What Trump Taxes Show: Not Much

His businesses make and lose a lot of money.

I have written two posts arguing that the prospective and actual release of former President Trump’s tax returns by House Democrats, who had obtained them by subpoena, was an abuse of power with no legitimate legislative purpose. It seemed pretty clearly to be a purely politically-motivated act. Based on the early reporting, it’s not obvious to me what the political purpose was, either.

NYT (“Trump Paid $1.1 Million in Taxes During Presidency, but $0 in 2020, Report Shows“):

In his first three years as president, Donald J. Trump paid $1.1 million in federal income taxes before paying no tax as his income dwindled and losses once again mounted in 2020, according to tax data released Tuesday by a House committee.

The data, which includes details of Mr.

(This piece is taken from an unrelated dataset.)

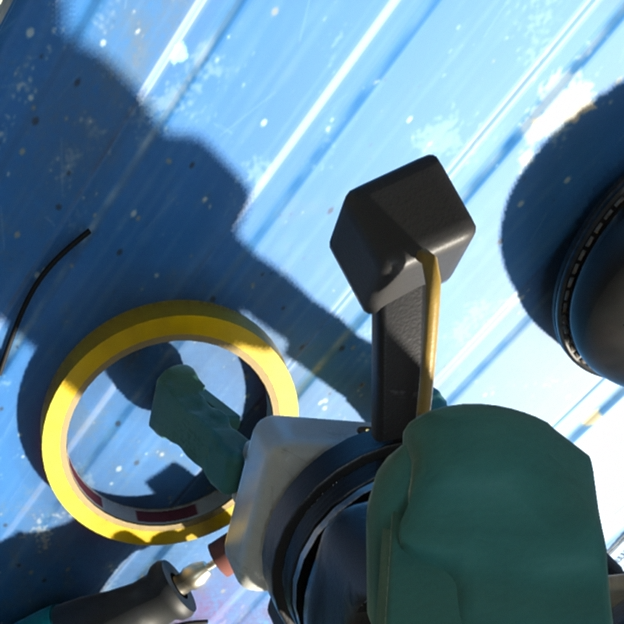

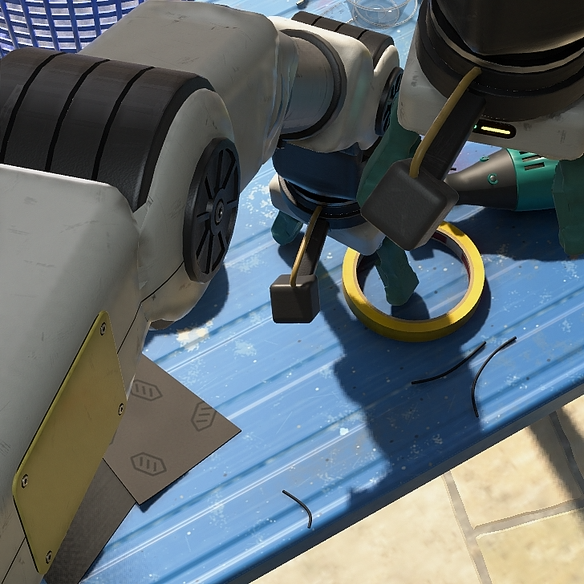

Trump’s federal tax returns from 2015 through his full term in the White House, shows that he began his presidency suffering the sort of large business losses that had defined much of his career and paid almost nothing in income tax. But his fortunes changed in 2018, as he reported $24.3 million in adjusted gross income and paid nearly $1 million in federal tax.

Mr. Trump’s tax returns show that he was in the black the following year as well, reporting $4.4 million in income and paying $133,445 in tax. But in 2020, as the country staggered under the coronavirus pandemic, his finances reversed course: Mr. Trump reported a loss of $4.8 million and zero income tax.

[…]

His reports to the I.R.S. portrayed a businessman who took in hundreds of millions of dollars a year, yet racked up chronic losses that he aggressively employed to avoid paying taxes. But while the personal income tax data analyzed by The Times ran only through his first year in the White House, 2017, the information released Tuesday encompasses his entire presidency.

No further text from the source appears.